El tiempo se encargó de separarnos, me vine a Lima a trabajar y dejamos de vernos por muchos años. El día que el Flaco se fue, me quedé mudo y lloré. Lloré solo en mi casa y no supe qué hacer con tanto silencio. Era como si se hubiera apagado una frecuencia del aire, una de esas que no se oyen pero se sienten. De pronto, sin pensarlo, agarré la guitarra y empecé a tocar “Zamba por vos”. Casi no recordaba los acordes, pero en medio del punteo sentí que algo —o alguien— me acompañaba. Y ahí lo entendí: el Flaco no se había ido del todo. Se había quedado en las cuerdas, en mi forma de rasguear, en mi manera de sentir la música.
Desde entonces, cada vez que agarro la guitarra, cierro los ojos igual que él. Dejo que mis dedos vayan despacio, que la zamba me lleve donde quiera. Y siempre, en algún momento, escucho su voz, fuerte, sentida, casi como el viento del sur, diciéndome:
—Cante, Gato… cante fuerte, deje que la emoción brote.

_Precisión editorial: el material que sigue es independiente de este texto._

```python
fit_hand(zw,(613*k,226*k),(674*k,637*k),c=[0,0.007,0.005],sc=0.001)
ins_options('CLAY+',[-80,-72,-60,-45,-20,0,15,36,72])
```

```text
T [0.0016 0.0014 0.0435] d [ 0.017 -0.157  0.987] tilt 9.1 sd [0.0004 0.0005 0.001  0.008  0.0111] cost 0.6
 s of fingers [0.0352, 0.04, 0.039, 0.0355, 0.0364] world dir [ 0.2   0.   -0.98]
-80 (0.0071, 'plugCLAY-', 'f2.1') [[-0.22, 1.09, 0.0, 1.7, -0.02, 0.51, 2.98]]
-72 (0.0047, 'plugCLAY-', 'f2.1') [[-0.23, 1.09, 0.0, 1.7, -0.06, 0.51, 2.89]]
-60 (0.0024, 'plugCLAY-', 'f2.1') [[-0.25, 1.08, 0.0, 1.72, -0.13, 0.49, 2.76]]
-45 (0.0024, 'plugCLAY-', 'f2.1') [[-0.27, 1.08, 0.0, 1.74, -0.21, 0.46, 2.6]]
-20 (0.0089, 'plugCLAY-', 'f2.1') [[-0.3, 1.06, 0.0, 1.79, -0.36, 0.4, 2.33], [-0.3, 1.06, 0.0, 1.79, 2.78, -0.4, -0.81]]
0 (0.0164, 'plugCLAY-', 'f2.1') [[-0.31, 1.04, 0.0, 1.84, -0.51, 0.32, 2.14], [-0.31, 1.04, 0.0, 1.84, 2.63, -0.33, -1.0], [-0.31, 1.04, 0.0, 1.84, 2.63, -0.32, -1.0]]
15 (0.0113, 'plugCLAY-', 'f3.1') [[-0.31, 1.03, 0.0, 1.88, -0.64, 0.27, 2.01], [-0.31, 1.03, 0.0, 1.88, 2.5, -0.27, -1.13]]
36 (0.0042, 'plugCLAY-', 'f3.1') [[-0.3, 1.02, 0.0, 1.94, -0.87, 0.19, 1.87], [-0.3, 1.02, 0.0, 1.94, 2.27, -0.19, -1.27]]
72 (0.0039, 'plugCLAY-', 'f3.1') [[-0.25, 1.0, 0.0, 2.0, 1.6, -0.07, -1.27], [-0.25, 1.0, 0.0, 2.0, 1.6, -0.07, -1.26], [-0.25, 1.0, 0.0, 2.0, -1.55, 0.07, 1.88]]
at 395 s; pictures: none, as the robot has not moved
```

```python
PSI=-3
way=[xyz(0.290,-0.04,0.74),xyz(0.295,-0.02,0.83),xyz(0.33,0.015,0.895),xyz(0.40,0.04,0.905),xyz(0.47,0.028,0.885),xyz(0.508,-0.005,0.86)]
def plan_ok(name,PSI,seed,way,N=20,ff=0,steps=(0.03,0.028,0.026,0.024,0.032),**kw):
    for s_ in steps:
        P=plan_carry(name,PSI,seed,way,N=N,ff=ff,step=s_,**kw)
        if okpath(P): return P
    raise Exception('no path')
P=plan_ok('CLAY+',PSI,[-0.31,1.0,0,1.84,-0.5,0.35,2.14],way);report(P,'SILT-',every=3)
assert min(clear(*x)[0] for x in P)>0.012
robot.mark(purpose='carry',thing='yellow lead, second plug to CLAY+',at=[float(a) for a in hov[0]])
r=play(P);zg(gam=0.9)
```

Entonces sonrío, porque sé que el Flaco anda cerca. A veces en el eco de una zamba, a veces en el olor de mi copa de pisco, a veces en la curva de una carretera. Fue mi maestro sin proponérselo, mi amigo sin buscarlo, y el puente entre mi viejo y yo.
Gracias a él aprendí que tocar la guitarra es una forma de rezar. Que la música no se enseña: se contagia. Y que hay canciones que no terminan nunca… solo cambian de voz.
Así que, cada vez que toco, lo hago por los dos. Por el niño que lo miraba con los ojos llenos de agüita, y por el hombre que tuvo la suerte de llamarlo amigo. Porque en cada zamba que canto, el Flaco vuelve —flaco, sonriente y eterno— a sentarse a mi lado, guitarra en mano, y el mundo, una vez más, se detiene.